Transportation study groups at the University of Tennessee and Vanderbilt University produced the report titled “The Impacts of Unscheduled Lock Outages”, with sponsorship from the National Waterways Foundation and U.S. Maritime Administration.
The analysis starts with the broadly recognized concern that the U.S. inland waterway system has fallen far behind in infrastructure repairs and renovations. But then it takes a deep dive into four key navigation structures, from the upper Mississippi to the Gulf coast, to break down exactly what each contributes to the economy – and what will be lost if they break down.
Coming at a time when there has been little progress toward the Trump administration’s early call for a renewed commitment to waterway infrastructure, the findings will help industry advocates make their case.
The report stresses the follow-on costs of navigation breakdowns, including surging demand for rail transport, losses to farmers, and unsustainable increases in truck traffic on highways.
To take one example, the study found that an unplanned closure at the LaGrange Lock and Dam at Versailles, Ill., would affect commerce for 135 counties in 18 states, “threaten the nation’s primary path for soybean and corn exports,” cost $1.7 billion in additional transportation costs, and reduce farm-related incomes by $2.1 billion.
Along with LaGrange, the southernmost navigation structure on the Illinois River, the study examined Markland Locks and Dam on the Ohio River, near Cincinnati; Calcasieu Lock on the Gulf Intracoastal Waterway in Louisiana; and Lock and Dam 25 (L&D25) on the Mississippi River, immediately north of St. Louis.
The analysis details the cargo streams moving through each structure, and how those connect to parts of the waterway network and the larger regional and national economies. Markland is dominated by coal, while LaGrange and L&D 25 are major grain pathways, and Calcasieu traffic is primarily petroleum and chemical products.
“These four locks support traffic on every segment of the Mississippi River system. Most of the traffic at LaGrange and L&D 25 flows the length of that main-stem and makes relatively lesser use of tributaries or intermediate terminal locations,” the report notes. “By contrast, both the Ohio River coal traffic and, to a lesser degree, the traffic flows through Calcasieu routinely involve origins and destinations that are located along system tributaries or at intermediate spots between major terminal regions.”

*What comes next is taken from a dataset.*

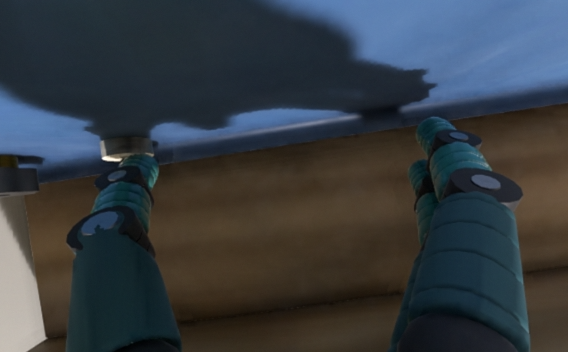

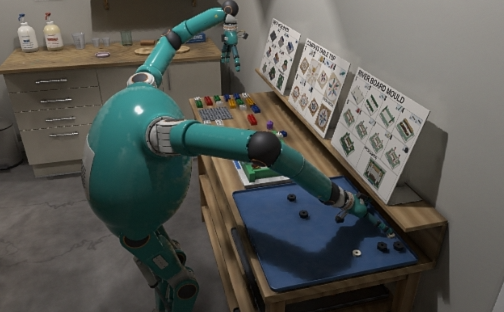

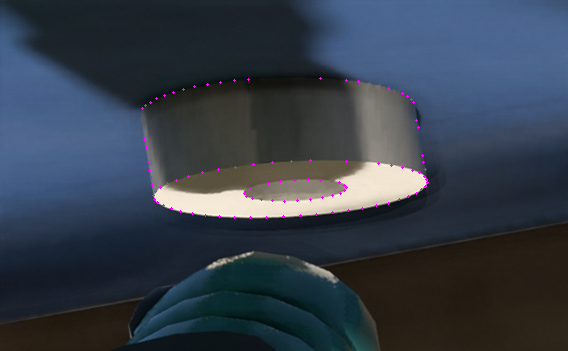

That also means a major outage at any one structure can shock the system along hundreds of miles.
“Unfortunately, the connectivity of the system also creates vulnerability, and this study documents and illustrates the magnitude of the impact from the prolonged loss of any single lock and dam project,” the authors note.

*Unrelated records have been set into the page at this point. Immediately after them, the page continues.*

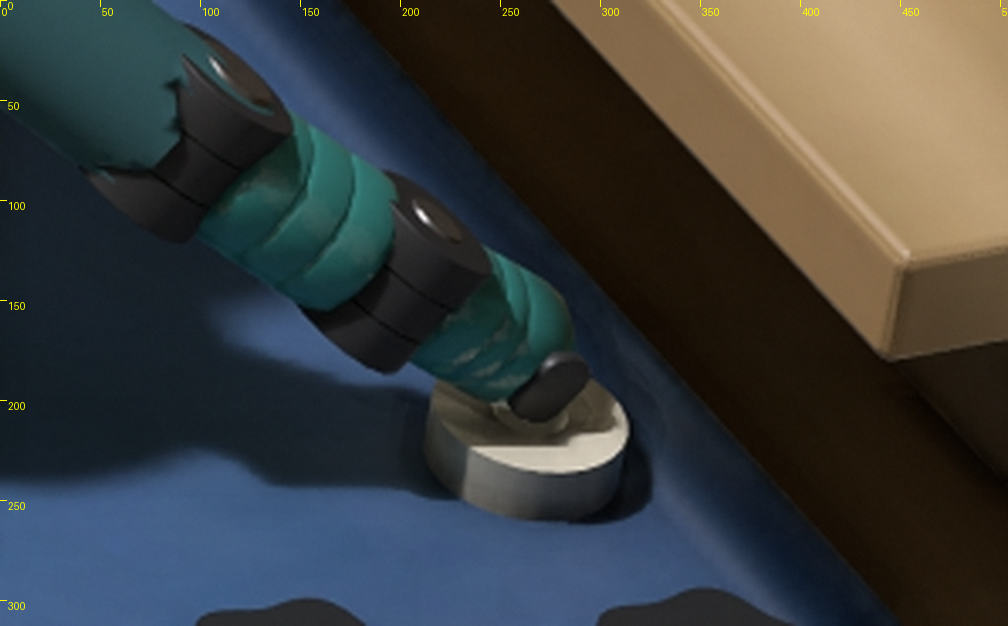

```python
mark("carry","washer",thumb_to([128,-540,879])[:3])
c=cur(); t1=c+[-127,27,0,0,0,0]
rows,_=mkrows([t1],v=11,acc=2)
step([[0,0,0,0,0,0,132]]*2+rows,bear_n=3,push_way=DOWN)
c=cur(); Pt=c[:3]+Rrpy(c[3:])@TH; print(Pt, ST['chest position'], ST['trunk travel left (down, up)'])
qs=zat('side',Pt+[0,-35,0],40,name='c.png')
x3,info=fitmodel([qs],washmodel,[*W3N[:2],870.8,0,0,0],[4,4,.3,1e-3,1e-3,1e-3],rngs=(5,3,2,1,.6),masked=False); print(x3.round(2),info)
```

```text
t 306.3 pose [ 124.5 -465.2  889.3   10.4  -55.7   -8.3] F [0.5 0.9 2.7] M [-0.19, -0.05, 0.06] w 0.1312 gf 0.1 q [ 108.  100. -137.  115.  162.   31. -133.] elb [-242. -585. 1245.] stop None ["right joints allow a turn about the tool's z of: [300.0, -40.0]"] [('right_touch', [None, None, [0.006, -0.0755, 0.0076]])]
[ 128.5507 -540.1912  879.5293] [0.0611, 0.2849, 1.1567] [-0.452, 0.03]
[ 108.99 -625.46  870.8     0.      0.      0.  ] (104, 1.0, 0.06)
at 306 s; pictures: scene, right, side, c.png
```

“If an unscheduled and extended outage were to occur at any of the four locks analyzed here, the impact would reach across all of the states served by the system and cause billions of dollars in economic harm to shippers, the commerce that depends on those shippers, and the communities that rely on this substantial business activity.”
The study concludes:
“Each of the four locks considered within the study helps shippers to avoid more than $1 billion in additional transportation costs each year.
“The important roles played by individual navigation projects span a broad range of both geographies and economic purposes, and in some cases provide freight mobility that could not be easily replaced by other transport modes.

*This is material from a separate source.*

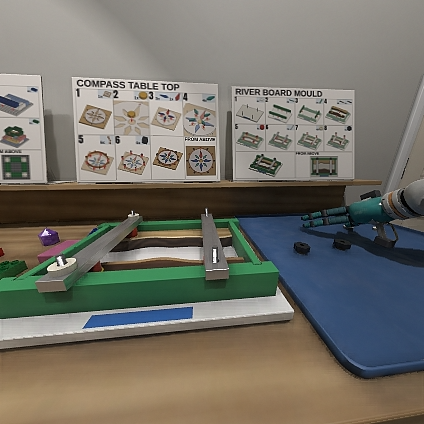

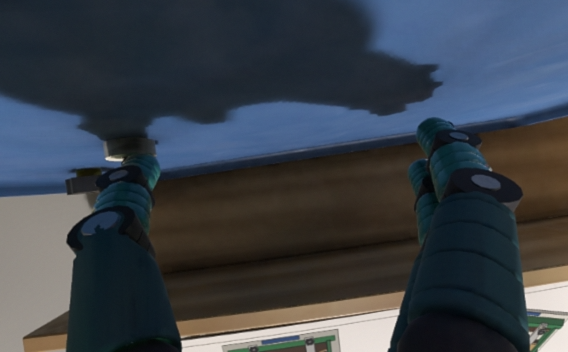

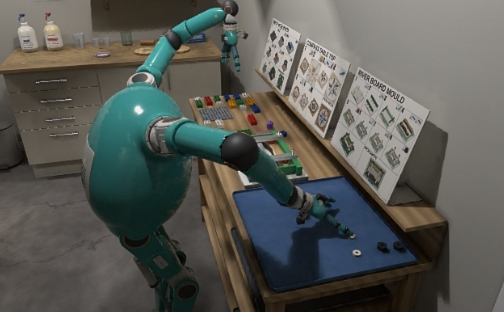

“While every state that originates or terminates traffic supported by the four locks benefits from inland navigation’s availability, the results reflect the waterway’s extraordinary commercial value to Louisiana, Texas, and Illinois.
“In the cases of LaGrange Lock & Dam and Lock & Dam 25, trucking to alternative waterway locations would mean an additional 500,000 loaded truck trips per year, and an additional 150 million truck miles in the affected states. This is not tenable.”